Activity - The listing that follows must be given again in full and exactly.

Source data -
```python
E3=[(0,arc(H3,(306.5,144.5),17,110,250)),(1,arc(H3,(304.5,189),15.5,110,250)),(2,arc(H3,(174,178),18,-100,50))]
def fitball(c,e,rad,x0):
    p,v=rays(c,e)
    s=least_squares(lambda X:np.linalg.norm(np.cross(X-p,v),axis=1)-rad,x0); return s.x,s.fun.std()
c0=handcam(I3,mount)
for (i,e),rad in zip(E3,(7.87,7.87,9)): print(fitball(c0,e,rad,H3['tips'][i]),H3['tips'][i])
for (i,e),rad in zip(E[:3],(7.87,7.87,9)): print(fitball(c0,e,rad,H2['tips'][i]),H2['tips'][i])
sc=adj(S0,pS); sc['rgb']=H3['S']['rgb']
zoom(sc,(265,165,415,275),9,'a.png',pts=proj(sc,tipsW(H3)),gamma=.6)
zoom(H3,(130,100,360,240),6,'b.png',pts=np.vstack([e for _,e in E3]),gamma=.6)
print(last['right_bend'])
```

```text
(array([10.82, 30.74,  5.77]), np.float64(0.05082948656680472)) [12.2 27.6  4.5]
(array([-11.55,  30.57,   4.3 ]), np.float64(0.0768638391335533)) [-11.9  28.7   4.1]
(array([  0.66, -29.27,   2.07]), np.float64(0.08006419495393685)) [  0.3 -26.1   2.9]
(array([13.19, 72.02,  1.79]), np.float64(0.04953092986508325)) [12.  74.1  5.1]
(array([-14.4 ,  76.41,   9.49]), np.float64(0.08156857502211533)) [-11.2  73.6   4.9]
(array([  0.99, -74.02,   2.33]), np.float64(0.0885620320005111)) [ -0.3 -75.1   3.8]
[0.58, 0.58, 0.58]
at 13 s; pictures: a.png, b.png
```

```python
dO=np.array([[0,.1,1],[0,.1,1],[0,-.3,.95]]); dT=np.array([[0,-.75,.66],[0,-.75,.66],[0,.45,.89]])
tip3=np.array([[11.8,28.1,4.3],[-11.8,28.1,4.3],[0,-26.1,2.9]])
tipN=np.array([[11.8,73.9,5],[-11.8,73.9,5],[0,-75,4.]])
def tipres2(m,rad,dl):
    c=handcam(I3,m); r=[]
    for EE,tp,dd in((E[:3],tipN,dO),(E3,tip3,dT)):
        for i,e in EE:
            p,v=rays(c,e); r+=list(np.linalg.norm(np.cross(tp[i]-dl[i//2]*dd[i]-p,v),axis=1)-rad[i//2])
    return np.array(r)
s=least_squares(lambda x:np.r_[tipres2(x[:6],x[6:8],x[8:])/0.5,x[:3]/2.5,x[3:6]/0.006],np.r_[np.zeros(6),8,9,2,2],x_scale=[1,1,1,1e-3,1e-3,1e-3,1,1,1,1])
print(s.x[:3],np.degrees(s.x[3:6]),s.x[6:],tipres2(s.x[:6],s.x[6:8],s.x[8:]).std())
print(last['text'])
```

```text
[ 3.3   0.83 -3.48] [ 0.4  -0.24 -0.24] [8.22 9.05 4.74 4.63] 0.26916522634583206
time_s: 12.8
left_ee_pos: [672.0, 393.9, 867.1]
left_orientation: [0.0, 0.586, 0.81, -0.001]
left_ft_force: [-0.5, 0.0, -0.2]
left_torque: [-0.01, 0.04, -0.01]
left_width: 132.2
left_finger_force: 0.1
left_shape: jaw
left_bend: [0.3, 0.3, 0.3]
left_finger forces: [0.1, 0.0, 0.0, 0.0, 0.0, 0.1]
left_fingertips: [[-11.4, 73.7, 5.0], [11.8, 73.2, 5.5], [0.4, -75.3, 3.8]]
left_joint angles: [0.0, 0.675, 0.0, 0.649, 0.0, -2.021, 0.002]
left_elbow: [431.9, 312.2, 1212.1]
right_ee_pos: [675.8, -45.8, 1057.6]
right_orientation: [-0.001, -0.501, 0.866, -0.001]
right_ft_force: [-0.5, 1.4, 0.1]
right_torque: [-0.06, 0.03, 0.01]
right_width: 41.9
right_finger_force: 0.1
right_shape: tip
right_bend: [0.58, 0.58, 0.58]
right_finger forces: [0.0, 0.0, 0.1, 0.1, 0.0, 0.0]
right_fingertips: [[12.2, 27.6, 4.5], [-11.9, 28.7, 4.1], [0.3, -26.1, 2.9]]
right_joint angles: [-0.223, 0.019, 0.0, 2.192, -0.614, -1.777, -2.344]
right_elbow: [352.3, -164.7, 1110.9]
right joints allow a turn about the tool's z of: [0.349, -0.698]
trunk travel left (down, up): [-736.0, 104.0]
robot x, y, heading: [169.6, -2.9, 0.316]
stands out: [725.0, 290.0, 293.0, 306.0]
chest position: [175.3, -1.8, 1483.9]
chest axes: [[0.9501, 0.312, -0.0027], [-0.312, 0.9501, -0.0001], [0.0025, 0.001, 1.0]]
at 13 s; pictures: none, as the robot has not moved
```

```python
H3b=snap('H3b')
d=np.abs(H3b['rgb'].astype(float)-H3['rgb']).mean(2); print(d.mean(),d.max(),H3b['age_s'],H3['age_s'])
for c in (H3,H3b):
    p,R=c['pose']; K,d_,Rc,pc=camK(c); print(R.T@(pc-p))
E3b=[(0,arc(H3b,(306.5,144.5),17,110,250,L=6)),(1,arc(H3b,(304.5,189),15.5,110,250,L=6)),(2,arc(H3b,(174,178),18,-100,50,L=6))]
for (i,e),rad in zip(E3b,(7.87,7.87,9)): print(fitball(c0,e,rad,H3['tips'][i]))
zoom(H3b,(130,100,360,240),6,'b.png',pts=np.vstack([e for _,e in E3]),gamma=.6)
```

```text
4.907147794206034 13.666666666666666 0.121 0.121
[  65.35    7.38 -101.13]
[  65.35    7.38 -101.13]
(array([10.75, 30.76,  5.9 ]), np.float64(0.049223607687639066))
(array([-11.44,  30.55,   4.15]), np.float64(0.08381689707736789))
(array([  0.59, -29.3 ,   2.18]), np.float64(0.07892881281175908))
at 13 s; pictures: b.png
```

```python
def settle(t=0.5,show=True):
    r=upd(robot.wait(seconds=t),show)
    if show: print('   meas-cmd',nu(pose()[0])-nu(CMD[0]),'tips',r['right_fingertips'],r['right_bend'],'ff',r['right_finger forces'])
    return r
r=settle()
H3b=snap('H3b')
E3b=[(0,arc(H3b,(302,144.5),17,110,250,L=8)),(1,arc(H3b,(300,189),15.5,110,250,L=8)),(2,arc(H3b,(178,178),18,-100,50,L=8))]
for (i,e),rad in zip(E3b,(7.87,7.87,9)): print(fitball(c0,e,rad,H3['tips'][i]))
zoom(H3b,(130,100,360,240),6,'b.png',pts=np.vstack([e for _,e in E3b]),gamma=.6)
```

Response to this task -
```python
E3=[(0,arc(H3,(306.5,144.5),17,110,250)),(1,arc(H3,(304.5,189),15.5,110,250)),(2,arc(H3,(174,178),18,-100,50))]
def fitball(c,e,rad,x0):
    p,v=rays(c,e)
    s=least_squares(lambda X:np.linalg.norm(np.cross(X-p,v),axis=1)-rad,x0); return s.x,s.fun.std()
c0=handcam(I3,mount)
for (i,e),rad in zip(E3,(7.87,7.87,9)): print(fitball(c0,e,rad,H3['tips'][i]),H3['tips'][i])
for (i,e),rad in zip(E[:3],(7.87,7.87,9)): print(fitball(c0,e,rad,H2['tips'][i]),H2['tips'][i])
sc=adj(S0,pS); sc['rgb']=H3['S']['rgb']
zoom(sc,(265,165,415,275),9,'a.png',pts=proj(sc,tipsW(H3)),gamma=.6)
zoom(H3,(130,100,360,240),6,'b.png',pts=np.vstack([e for _,e in E3]),gamma=.6)
print(last['right_bend'])
```

```text
(array([10.82, 30.74,  5.77]), np.float64(0.05082948656680472)) [12.2 27.6  4.5]
(array([-11.55,  30.57,   4.3 ]), np.float64(0.0768638391335533)) [-11.9  28.7   4.1]
(array([  0.66, -29.27,   2.07]), np.float64(0.08006419495393685)) [  0.3 -26.1   2.9]
(array([13.19, 72.02,  1.79]), np.float64(0.04953092986508325)) [12.  74.1  5.1]
(array([-14.4 ,  76.41,   9.49]), np.float64(0.08156857502211533)) [-11.2  73.6   4.9]
(array([  0.99, -74.02,   2.33]), np.float64(0.0885620320005111)) [ -0.3 -75.1   3.8]
[0.58, 0.58, 0.58]
at 13 s; pictures: a.png, b.png
```

```python
dO=np.array([[0,.1,1],[0,.1,1],[0,-.3,.95]]); dT=np.array([[0,-.75,.66],[0,-.75,.66],[0,.45,.89]])
tip3=np.array([[11.8,28.1,4.3],[-11.8,28.1,4.3],[0,-26.1,2.9]])
tipN=np.array([[11.8,73.9,5],[-11.8,73.9,5],[0,-75,4.]])
def tipres2(m,rad,dl):
    c=handcam(I3,m); r=[]
    for EE,tp,dd in((E[:3],tipN,dO),(E3,tip3,dT)):
        for i,e in EE:
            p,v=rays(c,e); r+=list(np.linalg.norm(np.cross(tp[i]-dl[i//2]*dd[i]-p,v),axis=1)-rad[i//2])
    return np.array(r)
s=least_squares(lambda x:np.r_[tipres2(x[:6],x[6:8],x[8:])/0.5,x[:3]/2.5,x[3:6]/0.006],np.r_[np.zeros(6),8,9,2,2],x_scale=[1,1,1,1e-3,1e-3,1e-3,1,1,1,1])
print(s.x[:3],np.degrees(s.x[3:6]),s.x[6:],tipres2(s.x[:6],s.x[6:8],s.x[8:]).std())
print(last['text'])
```

```text
[ 3.3   0.83 -3.48] [ 0.4  -0.24 -0.24] [8.22 9.05 4.74 4.63] 0.26916522634583206
time_s: 12.8
left_ee_pos: [672.0, 393.9, 867.1]
left_orientation: [0.0, 0.586, 0.81, -0.001]
left_ft_force: [-0.5, 0.0, -0.2]
left_torque: [-0.01, 0.04, -0.01]
left_width: 132.2
left_finger_force: 0.1
left_shape: jaw
left_bend: [0.3, 0.3, 0.3]
left_finger forces: [0.1, 0.0, 0.0, 0.0, 0.0, 0.1]
left_fingertips: [[-11.4, 73.7, 5.0], [11.8, 73.2, 5.5], [0.4, -75.3, 3.8]]
left_joint angles: [0.0, 0.675, 0.0, 0.649, 0.0, -2.021, 0.002]
left_elbow: [431.9, 312.2, 1212.1]
right_ee_pos: [675.8, -45.8, 1057.6]
right_orientation: [-0.001, -0.501, 0.866, -0.001]
right_ft_force: [-0.5, 1.4, 0.1]
right_torque: [-0.06, 0.03, 0.01]
right_width: 41.9
right_finger_force: 0.1
right_shape: tip
right_bend: [0.58, 0.58, 0.58]
right_finger forces: [0.0, 0.0, 0.1, 0.1, 0.0, 0.0]
right_fingertips: [[12.2, 27.6, 4.5], [-11.9, 28.7, 4.1], [0.3, -26.1, 2.9]]
right_joint angles: [-0.223, 0.019, 0.0, 2.192, -0.614, -1.777, -2.344]
right_elbow: [352.3, -164.7, 1110.9]
right joints allow a turn about the tool's z of: [0.349, -0.698]
trunk travel left (down, up): [-736.0, 104.0]
robot x, y, heading: [169.6, -2.9, 0.316]
stands out: [725.0, 290.0, 293.0, 306.0]
chest position: [175.3, -1.8, 1483.9]
chest axes: [[0.9501, 0.312, -0.0027], [-0.312, 0.9501, -0.0001], [0.0025, 0.001, 1.0]]
at 13 s; pictures: none, as the robot has not moved
```

```python
H3b=snap('H3b')
d=np.abs(H3b['rgb'].astype(float)-H3['rgb']).mean(2); print(d.mean(),d.max(),H3b['age_s'],H3['age_s'])
for c in (H3,H3b):
    p,R=c['pose']; K,d_,Rc,pc=camK(c); print(R.T@(pc-p))
E3b=[(0,arc(H3b,(306.5,144.5),17,110,250,L=6)),(1,arc(H3b,(304.5,189),15.5,110,250,L=6)),(2,arc(H3b,(174,178),18,-100,50,L=6))]
for (i,e),rad in zip(E3b,(7.87,7.87,9)): print(fitball(c0,e,rad,H3['tips'][i]))
zoom(H3b,(130,100,360,240),6,'b.png',pts=np.vstack([e for _,e in E3]),gamma=.6)
```

```text
4.907147794206034 13.666666666666666 0.121 0.121
[  65.35    7.38 -101.13]
[  65.35    7.38 -101.13]
(array([10.75, 30.76,  5.9 ]), np.float64(0.049223607687639066))
(array([-11.44,  30.55,   4.15]), np.float64(0.08381689707736789))
(array([  0.59, -29.3 ,   2.18]), np.float64(0.07892881281175908))
at 13 s; pictures: b.png
```

```python
def settle(t=0.5,show=True):
    r=upd(robot.wait(seconds=t),show)
    if show: print('   meas-cmd',nu(pose()[0])-nu(CMD[0]),'tips',r['right_fingertips'],r['right_bend'],'ff',r['right_finger forces'])
    return r
r=settle()
H3b=snap('H3b')
E3b=[(0,arc(H3b,(302,144.5),17,110,250,L=8)),(1,arc(H3b,(300,189),15.5,110,250,L=8)),(2,arc(H3b,(178,178),18,-100,50,L=8))]
for (i,e),rad in zip(E3b,(7.87,7.87,9)): print(fitball(c0,e,rad,H3['tips'][i]))
zoom(H3b,(130,100,360,240),6,'b.png',pts=np.vstack([e for _,e in E3b]),gamma=.6)
```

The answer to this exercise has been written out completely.